Occupational therapy interventions in child and adolescent mental health

Deborah C. Escalante

Introduction

The mental health of children and adolescents has been reported to be of worldwide concern.1 Relevant epidemiological data are inconsistently reported; in the United Kingdom a study between 1999 and 2004 reported that one in 10 children and adolescents aged five to 16 years were diagnosed with a mental health difficulty, including conduct, emotional, attentional and neurodevelopmental disorders.2 More recently, one in eight children and adolescents aged 10 to 15 years in the United Kingdom self-reported experiencing symptoms of mental ill-health, as measured by the Strengths and Difficulties Questionnaire.3 Similar findings have been reported in Australia where one in seven children and adolescents aged seven to 17 years experience a mental disorder.4 Studies have also reported that children and adolescents experience higher levels of anxiety, depression and behavioral problems than they did 30 years ago.5,6 These changes have occurred within a shifting social and cultural landscape, which has included increased school attainment, poverty, substance use and changes to family structure.7

The mental health needs of children and adolescents have become an important agenda for healthcare services.1 Good mental health forms the foundation from which children and adolescents develop resilience and skills to become well-rounded individuals who can cope with the complexities of adult life. There is a positive relationship between some mental health disorders experienced in adolescence and future difficulties in adulthood,8 although this is complex and multifactorial.7 Current worldwide mental health strategy is emphasizing the need for evidence-based mental health interventions.1 Improving mental health interventions is identified and agreed upon as a priority by children and adolescents, their parents/carers,9 and healthcare professionals.10

Child and adolescent mental health services have been shaped by psychiatry, clinical psychology and psychotherapy; current intervention trends are for “talking therapies”, such as cognitive behavioral therapy and family therapy.11 A recent report has suggested that the evidence for measuring the success of intervention outcomes with this population is flawed and inconclusive.12 Occupational therapists have been part of multidisciplinary teams in child and adolescent mental health services for over 60 years, but it has been reported that they have struggled to carve out a profession-specific role.13,14 The reasons for this are multifactorial, but include an uncoordinated approach to research, particularly the development of profession-specific interventions.15 The complexity of occupational therapy as an intervention has also contributed to difficulties in developing effective interventions.16

The outcome of occupational therapy is participation, which the International Classification of Functioning Disability and Health17 defines as “involvement in a life situation”. Occupational therapists translate this as “participation in everyday occupations”18 whereby people participate in and are satisfied with their activities of everyday life. This includes the occupations of self-care (such as getting dressed or eating), productivity (such as going to work or school) and leisure/play (such as playing card games or basketball).19

Occupational therapy interventions to address participation can be delineated as occupation-based and/or occupation-focused.20 Occupation-based interventions involve the client’s participation in a meaningful and purposeful occupation within the context of their everyday life, for example, hiking or baking. Occupation-focused interventions use occupational skills training in the context of occupational performance relevant to the person’s goals, for example, the provision of adaptive equipment or the teaching of compensatory strategies during the occupation of dressing.20 Interventions that focus on changing a person’s underlying body functions or structures are not occupation-based or occupation-focused.

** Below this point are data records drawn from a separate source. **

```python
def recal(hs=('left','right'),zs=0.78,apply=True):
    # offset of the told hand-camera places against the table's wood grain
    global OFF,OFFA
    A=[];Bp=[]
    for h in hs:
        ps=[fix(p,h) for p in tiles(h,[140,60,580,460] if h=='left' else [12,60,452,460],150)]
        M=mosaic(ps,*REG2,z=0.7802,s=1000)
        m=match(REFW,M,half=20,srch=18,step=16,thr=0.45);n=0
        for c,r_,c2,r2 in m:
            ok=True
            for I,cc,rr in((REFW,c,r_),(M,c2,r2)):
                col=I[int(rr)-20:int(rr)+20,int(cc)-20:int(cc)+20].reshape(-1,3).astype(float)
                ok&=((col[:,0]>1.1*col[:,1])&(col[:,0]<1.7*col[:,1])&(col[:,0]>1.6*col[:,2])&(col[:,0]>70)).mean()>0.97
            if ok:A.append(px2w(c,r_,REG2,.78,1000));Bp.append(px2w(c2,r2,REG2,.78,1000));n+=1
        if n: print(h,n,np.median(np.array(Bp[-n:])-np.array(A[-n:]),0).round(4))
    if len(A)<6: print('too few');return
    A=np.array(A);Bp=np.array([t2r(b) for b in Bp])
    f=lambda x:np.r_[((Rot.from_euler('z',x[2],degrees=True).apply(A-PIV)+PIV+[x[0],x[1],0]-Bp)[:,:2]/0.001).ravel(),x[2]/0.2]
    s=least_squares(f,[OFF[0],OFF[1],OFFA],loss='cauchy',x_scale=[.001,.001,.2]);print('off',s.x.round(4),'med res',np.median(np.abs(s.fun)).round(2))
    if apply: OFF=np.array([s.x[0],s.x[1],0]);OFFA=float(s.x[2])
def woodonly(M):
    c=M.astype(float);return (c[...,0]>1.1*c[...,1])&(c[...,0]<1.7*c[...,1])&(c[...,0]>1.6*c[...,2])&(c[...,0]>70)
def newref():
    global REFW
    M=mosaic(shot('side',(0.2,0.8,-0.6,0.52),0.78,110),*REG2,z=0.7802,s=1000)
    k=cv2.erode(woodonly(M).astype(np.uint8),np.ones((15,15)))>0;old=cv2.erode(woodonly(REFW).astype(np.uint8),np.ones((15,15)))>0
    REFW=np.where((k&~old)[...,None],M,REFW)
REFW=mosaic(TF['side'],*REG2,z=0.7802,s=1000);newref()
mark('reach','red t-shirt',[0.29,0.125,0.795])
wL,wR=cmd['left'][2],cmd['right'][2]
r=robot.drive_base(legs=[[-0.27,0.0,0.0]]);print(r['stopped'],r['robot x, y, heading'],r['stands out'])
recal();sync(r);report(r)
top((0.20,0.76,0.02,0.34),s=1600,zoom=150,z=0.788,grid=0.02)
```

A literature search, including databases of systematic reviews such as the JBI Database of Systematic Reviews and Implementation Reports and PROSPERO, for similar existing systematic reviews identified one earlier review.21 This previous review examined occupation-based and activity-based interventions within the scope of occupational therapy practice for children and adolescents with mental health difficulties. The review included 124 articles and did find evidence for occupational therapy interventions at universal, targeted and intensive levels. However, this earlier review differed in three key ways from the review proposed in this protocol. Firstly, the interventions included were much broader than occupation-based or occupation-focused interventions, for example, social-emotional interventions, which are not considered by all to be within the scope of occupational therapy practice. Secondly, the earlier review considered interventions for those without mental illness, those at risk of mental illness, as well as those with identified mental health disorders. Thirdly, the review evaluated outcomes related to psychosocial component skills, such as social interaction and task-focus that were believed to lead to participation in occupations, rather than outcomes being related to occupational participation itself. The review detailed in this protocol will therefore be the first where the population has an identified mental health difficulty, the intervention is occupation-based and/or occupation-focused occupational therapy, and the outcome is related to occupational participation.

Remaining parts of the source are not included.